Monday, February 4, 2008

Team "A" Week One, Post One

I noticed in reading the JSR book, Washington’s reluctance to lead his nation. I always thought of him as a stand up leader, reading that he chose a democracy and a presidency, turning down a coronation of being king. He seemed so nonchalant in the reading and after 4 years just wanting to head back to “his plow and field”. (page 20 JSR) Yet this actually helped the country. His advisor's, mainly Hamilton, Madison and Jefferson, urged him to run, or as the book puts it to merely sit back and allow his name to be tossed in the hat. This, up until FDR, served as the unwritten headstone rule for the two-year maximum serving time of a president.

It also allowed for the reliance on advisor's and the cabinet, just another departure for a monarchy. If the first president was a person like Jefferson, who wanted to govern by his own morals, then the presidency would have enormous powers and he would have set incredible precedents. Jefferson purchased the Louisiana territory with no authority to do so, even trying to grandfather it into an amendment later on. Imagine this act done by our first president instead of the third and imagine how far he could have gone with no one following as an example before him.

I also noted numerous ties between the election of 2004 and of 1812. These ties can be linked to any of FDR’s reelections as well. The public seems to have more confidence in our leader during war time as well as unwillingness to change the person in charge when there is a war going on. Yet there are caveats to this. The war has to have a sense of hitting home and has to be a large one. For example World War II and the wars in Iraq and Afghanistan connect to the war of 1812 showing that there was imminent danger to the American way of life.

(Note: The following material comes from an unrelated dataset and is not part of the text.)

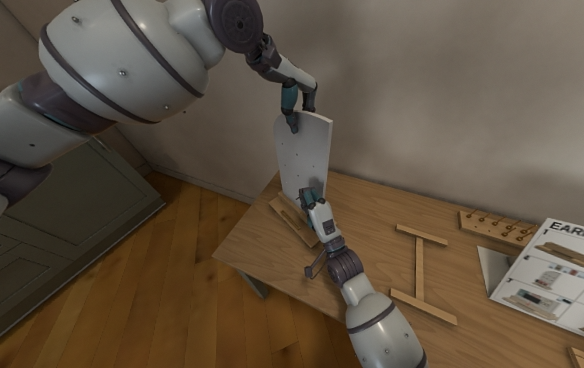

As much as American’s protest for peace and diplomacy over force, there is an overbearing drive to keep our freedoms and way of existence, and if that means war or a fight then we are up for it. Bush won the 2004 election primarily by using the “9-11” tactic and showing the people that this war is not only necessary but a good thing. It also shows the stunning difference of elections after a war and during a war. Since Bush can no longer run, the debates and primaries are about change and the war in Iraq, yet what if it ended and we won? Much like the 1816 election it would be “dull as dishwater” (page 29 Presidential Campaigns) Instead we have been gearing up for this election for the past two years.





-Chris Brower

1 comment:

Anonymous said...

Excellent piece. You wrote: "Jefferson purchased the Louisiana territory with no authority to do so, even trying to grandfather it into an amendment later on."

Republican Congressman Caesar A. Rodney cited the necessary and proper clause of the constitution during the fight. Granted, a very, very, weak argument and quite hypocritical for a strict constitutionalist such as Jefferson (it still makes me shudder) but it was an argument that was made at the time, even though applying it to purchasing foreign territory is a leap and a stretch. Later on, Chief Justice Marshall eventually ruled that the government possesses the power to aquire territory by conquest or treaty *(shudder)*
I find it so ironic that a man such as Jefferson, who always fought and argued for very limited constitutional government, was the President who wound up expanding its powers the most for future precedent.